The fact that most of today's 5 billion people have escaped famine is credited partly to the "green revolution" of the 1960s. The dramatic increases in world food production that resulted from breakthroughs in plant technology, irrigation, and farm management are a hint, say some economists, of the limitless possibilities offered by technology and human ingenuity to keep up with the needs of an expanding world population.

But as the growth in human numbers rolls relentlessly past the finite productivity of the green revolution, the future seems less promising. Since the mid-1980s, increases in food production in some regions have fallen behind population growth. In the poorer nations of Latin America, harvest deficits have been widening for a decade. In sub-Saharan Africa, which was once self-sufficient in agriculture, food production is growing at only half the rate of population, leaving an estimated one-third of the co ntinent undernourished.

"Population growth is clearly outpacing agricultural potential in Africa," says Stephen Vosti, a research fellow at the International Food Policy Research Institute in Washington. "It is a Malthusian train crash waiting to happen," he adds, referring to the predictions of Thomas Malthus, the 19th-century British economist who warned that population growth would someday outpace food supplies.

Population growth has also contributed to the worsening poverty that now affects hundreds of millions of people living in Africa, Asia, and Latin America.

Many economists and demographers warn that population growth combined with inefficient agriculture, inappropriate government policies, and outdated technologies has brought the world to critical thresholds of sustainability. Demographers point to the contribution of relentless population growth to deforestation, overgrazing, and the degradation of the very agricultural lands needed to sustain such growth.

Finding solutions to the global problems that will dominate the agenda of the 21st century will be nearly impossible without progress on the population front.

"There's no possible solution to the global problems of poverty and environmental degradation that does not include action to reduce projected population-growth rates," says former World Bank president Robert McNamara.

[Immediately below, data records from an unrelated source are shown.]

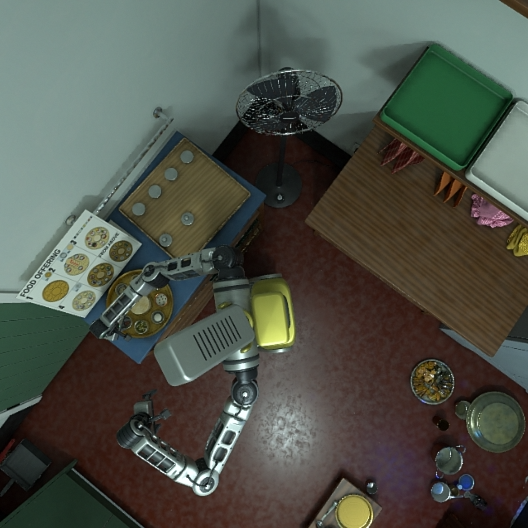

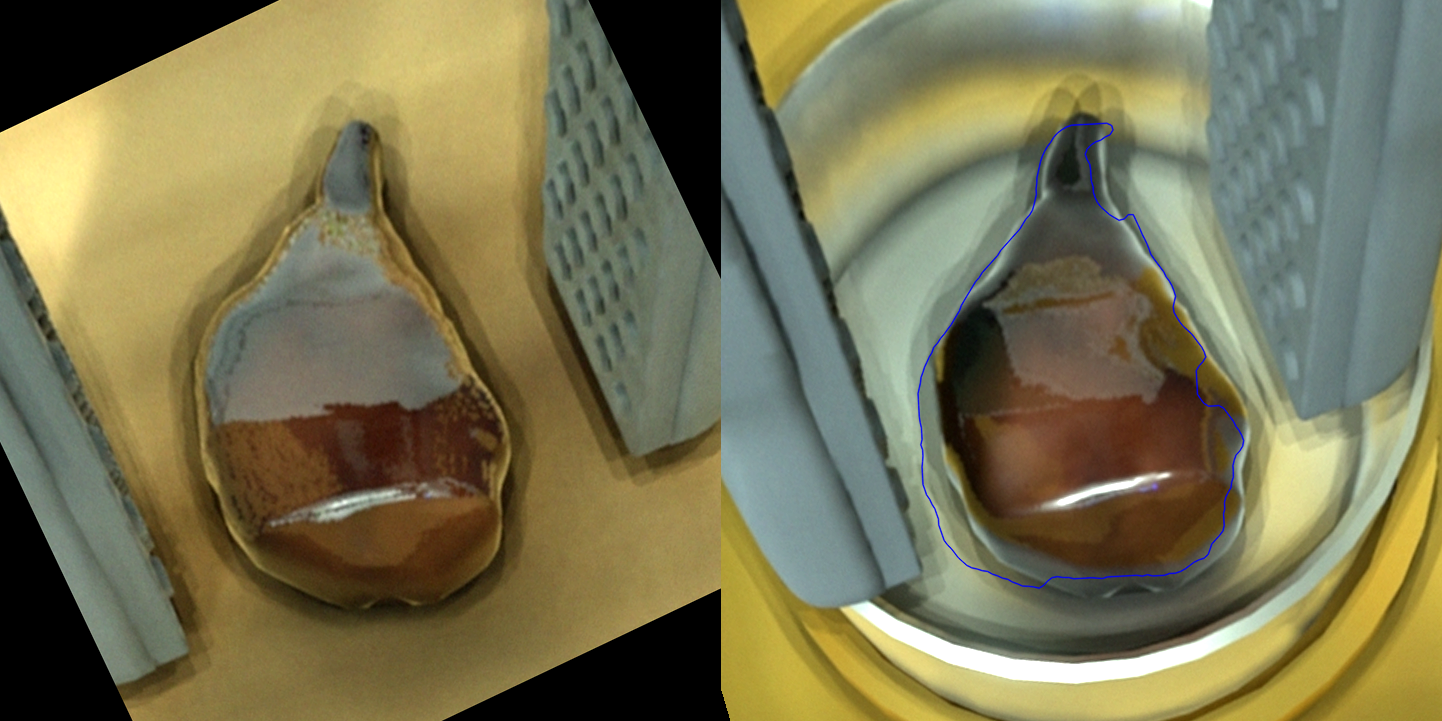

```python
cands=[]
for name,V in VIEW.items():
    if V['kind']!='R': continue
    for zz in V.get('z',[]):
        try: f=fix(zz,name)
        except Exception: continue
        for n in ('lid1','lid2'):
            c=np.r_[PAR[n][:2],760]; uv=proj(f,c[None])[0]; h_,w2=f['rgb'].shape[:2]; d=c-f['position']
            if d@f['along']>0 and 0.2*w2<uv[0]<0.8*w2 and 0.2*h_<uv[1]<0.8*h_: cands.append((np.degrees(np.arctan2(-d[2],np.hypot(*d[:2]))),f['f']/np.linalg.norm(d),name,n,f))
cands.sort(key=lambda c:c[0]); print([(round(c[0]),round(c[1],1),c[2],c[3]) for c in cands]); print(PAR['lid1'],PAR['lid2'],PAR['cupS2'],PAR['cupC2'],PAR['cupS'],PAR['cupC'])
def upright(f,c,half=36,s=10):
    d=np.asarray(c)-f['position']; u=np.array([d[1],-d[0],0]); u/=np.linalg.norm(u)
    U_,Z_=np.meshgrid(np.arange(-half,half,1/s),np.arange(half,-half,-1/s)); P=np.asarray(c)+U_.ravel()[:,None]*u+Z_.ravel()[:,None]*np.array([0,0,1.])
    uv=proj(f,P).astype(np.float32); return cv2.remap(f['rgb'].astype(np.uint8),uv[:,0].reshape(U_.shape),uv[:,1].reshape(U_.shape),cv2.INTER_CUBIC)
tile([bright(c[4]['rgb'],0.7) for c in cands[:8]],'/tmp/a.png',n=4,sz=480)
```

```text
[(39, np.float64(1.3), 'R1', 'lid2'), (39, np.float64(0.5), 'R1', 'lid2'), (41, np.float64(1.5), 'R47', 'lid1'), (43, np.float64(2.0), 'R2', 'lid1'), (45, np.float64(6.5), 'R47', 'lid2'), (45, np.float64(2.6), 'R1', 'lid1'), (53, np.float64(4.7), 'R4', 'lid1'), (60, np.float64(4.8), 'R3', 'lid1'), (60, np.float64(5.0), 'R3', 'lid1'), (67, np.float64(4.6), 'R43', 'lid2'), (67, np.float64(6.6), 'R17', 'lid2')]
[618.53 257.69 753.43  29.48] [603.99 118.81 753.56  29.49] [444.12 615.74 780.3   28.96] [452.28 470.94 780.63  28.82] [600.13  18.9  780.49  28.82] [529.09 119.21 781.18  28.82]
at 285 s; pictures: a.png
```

Environmental problems, such as global warming and depletion of the ozone layer, are not caused by population growth but by the extravagant use of resources in the rich industrialized countries, where 75 percent of all energy is consumed. But if even the most optimistic population projections materialize, the sheer weight of human numbers will soon make the third world a major burden on the global as well as local environment.

"For the most part, global pollution is a consequence of the use of resources and the waste of developing countries. But the simplest projections into the future tell you that's not going to be the case 10 years from now, even if per-capita consumption rates stay the same," says George Zeidenstein, president of the Population Council, a private research group in New York. "We're at a transitional moment."